Robert Pratt
- Pratt in 1977

No. 61
- Position: Guard

Personal information
- Born: May 25, 1951 (age 75) Richmond, Virginia, U.S.
- Listed height: 6 ft 3 in (1.91 m)
- Listed weight: 255 lb (116 kg)

Career information
- College: North Carolina
- NFL draft: 1974: 3rd round, 67th overall pick

Career history
- Baltimore Colts (1974–1981); Seattle Seahawks (1982–1985);

Awards and highlights
- NFL Lineman of the year (1983);

Career NFL statistics
- Games played: 170
- Starts: 150
- Stats at Pro Football Reference

= Robert Pratt (American football) =

American football player (born 1951)

Robert Pratt (born May 25, 1951) is an American former professional football player who was a guard in the National Football League (NFL). He graduated from St. Christopher's School in 1970 where he garnered All Prep League honors. He played college football for the North Carolina Tar Heels.
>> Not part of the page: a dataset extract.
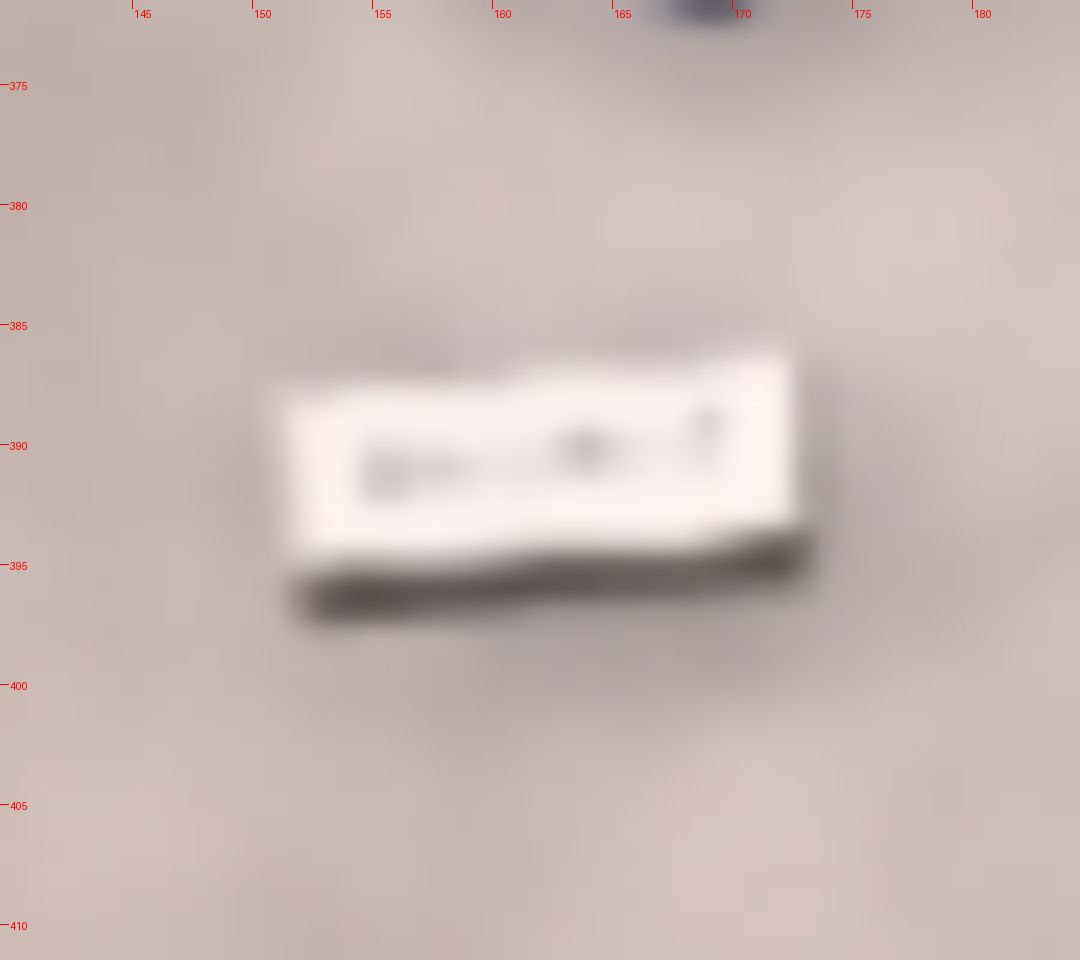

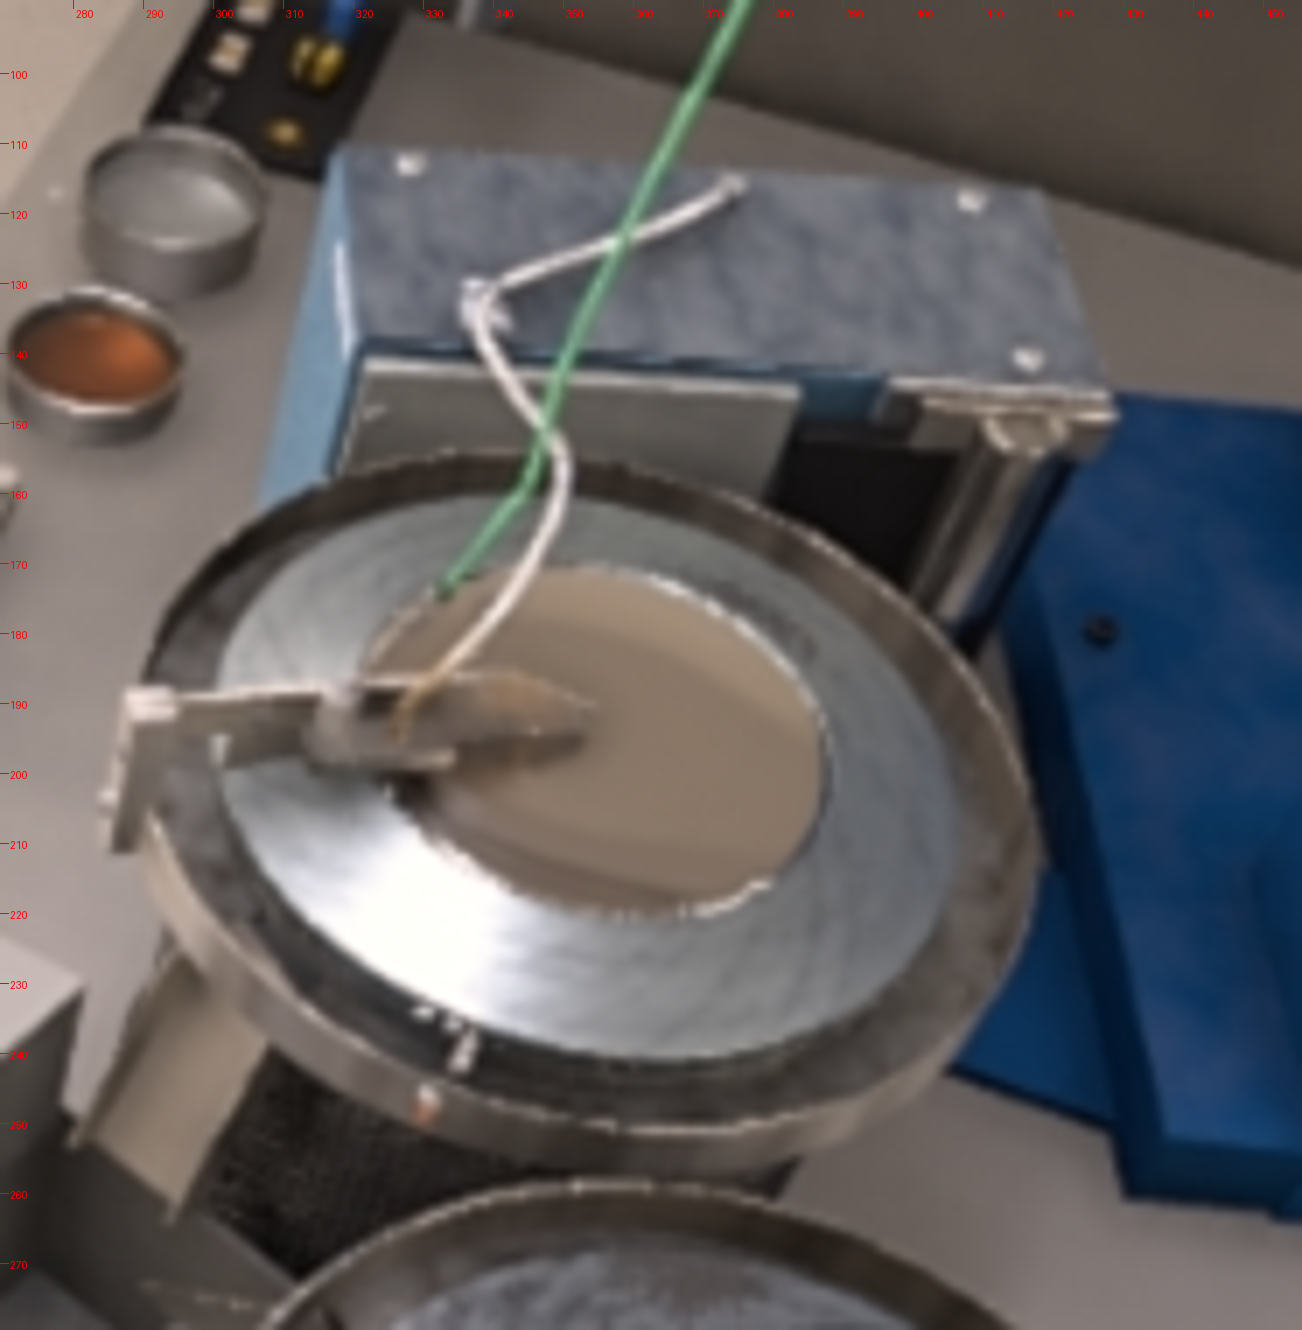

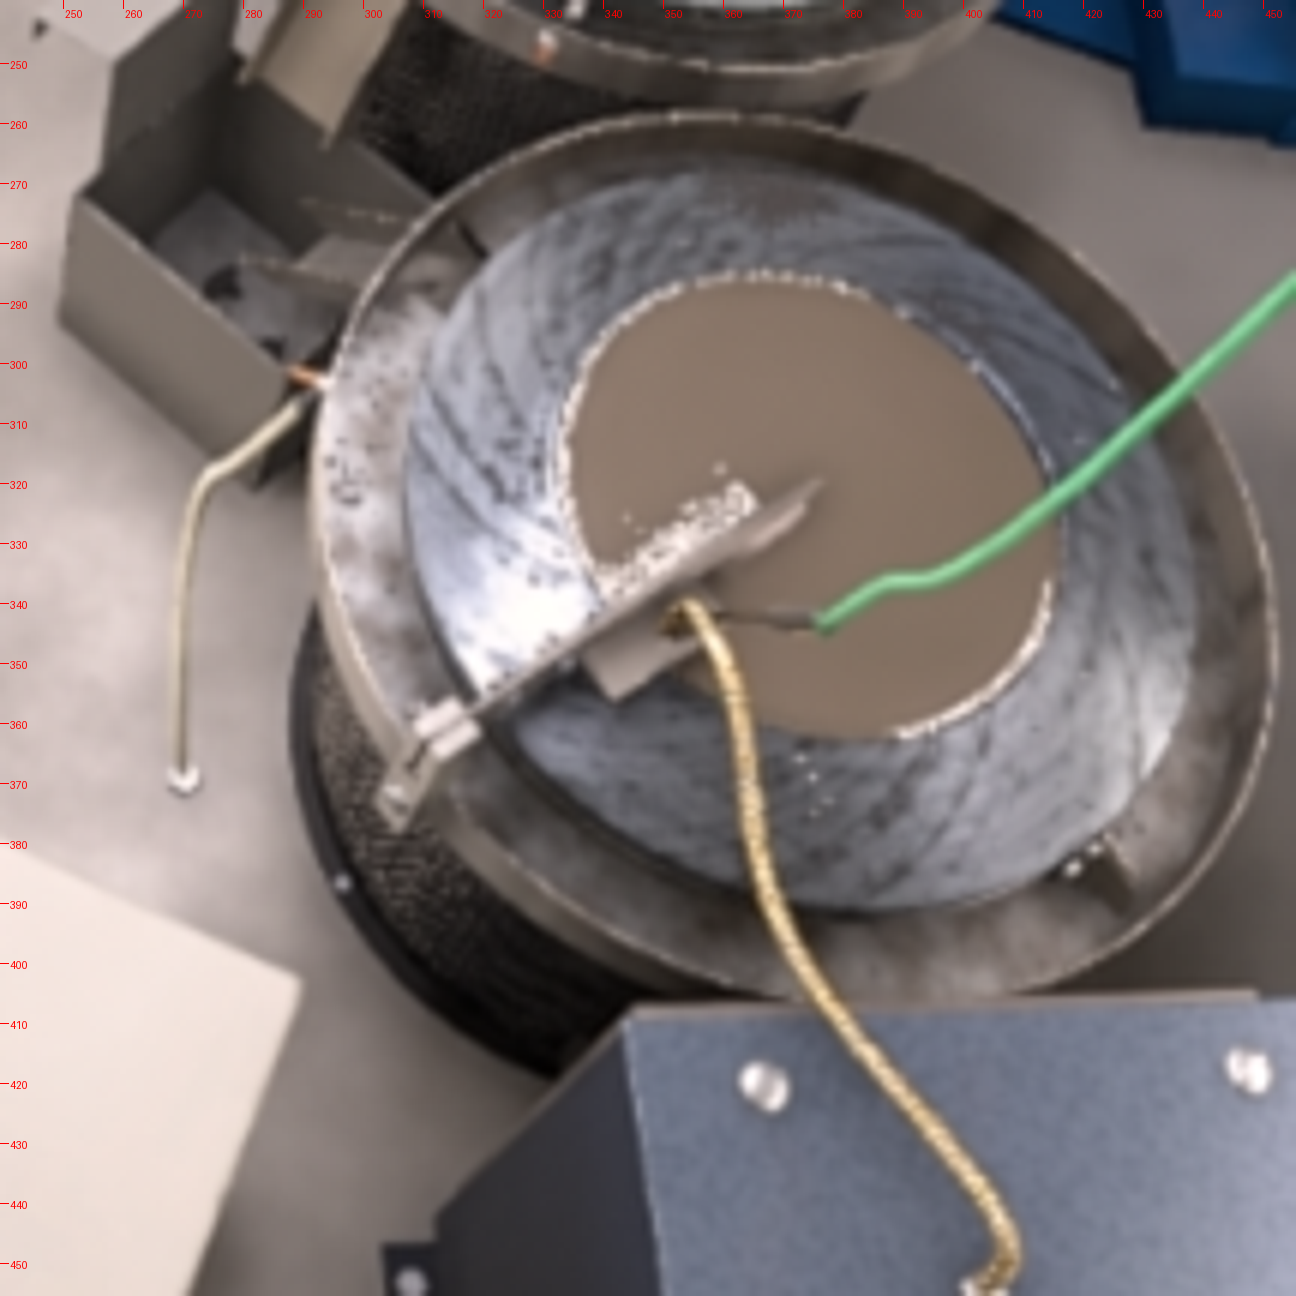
Pratt is a 2013 inductee into the Virginia Sports Hall of Fame.

==College career==
Pratt earned a scholarship to the University of North Carolina at Chapel Hill where he played for Head Coach Bill Dooley. He was a three-year starter at left tackle and was an All American and All ACC selection. His team won two ACC Championships in 1971 and 1972. The 1972 team achieved the school's first 11–1 season culminating in a Sun Bowl victory against Texas Tech.

==Professional career==
In the 1974 NFL draft, Pratt was selected in the third round by the Baltimore Colts. He started at left guard from 1975 to 1981, playing in 105 consecutive games. He helped his team win three straight AFC East Division Titles from 1975 to 1977. He was a key protector of NFL MVP and Pro Bowl quarterback Bert Jones.

In 1982, Pratt was traded to the Seattle Seahawks where he helped the franchise get into the playoffs in 1983 and 1984, the first such appearances in the franchise's history. He started in the AFC title game after the 1983 season. In 1983, he was voted by the organization as the Lineman of the Year.

After a twelve-year career, he retired in 1986.

==Personal life==
Pratt lives in Richmond, Virginia. He is the chairman and CEO of Mid-Atlantic Golf, Inc., the owner of Sycamore Creek Golf Course in Manakin-Sabot, Virginia. He was inducted into the Virginia Sports Hall of Fame in 2013.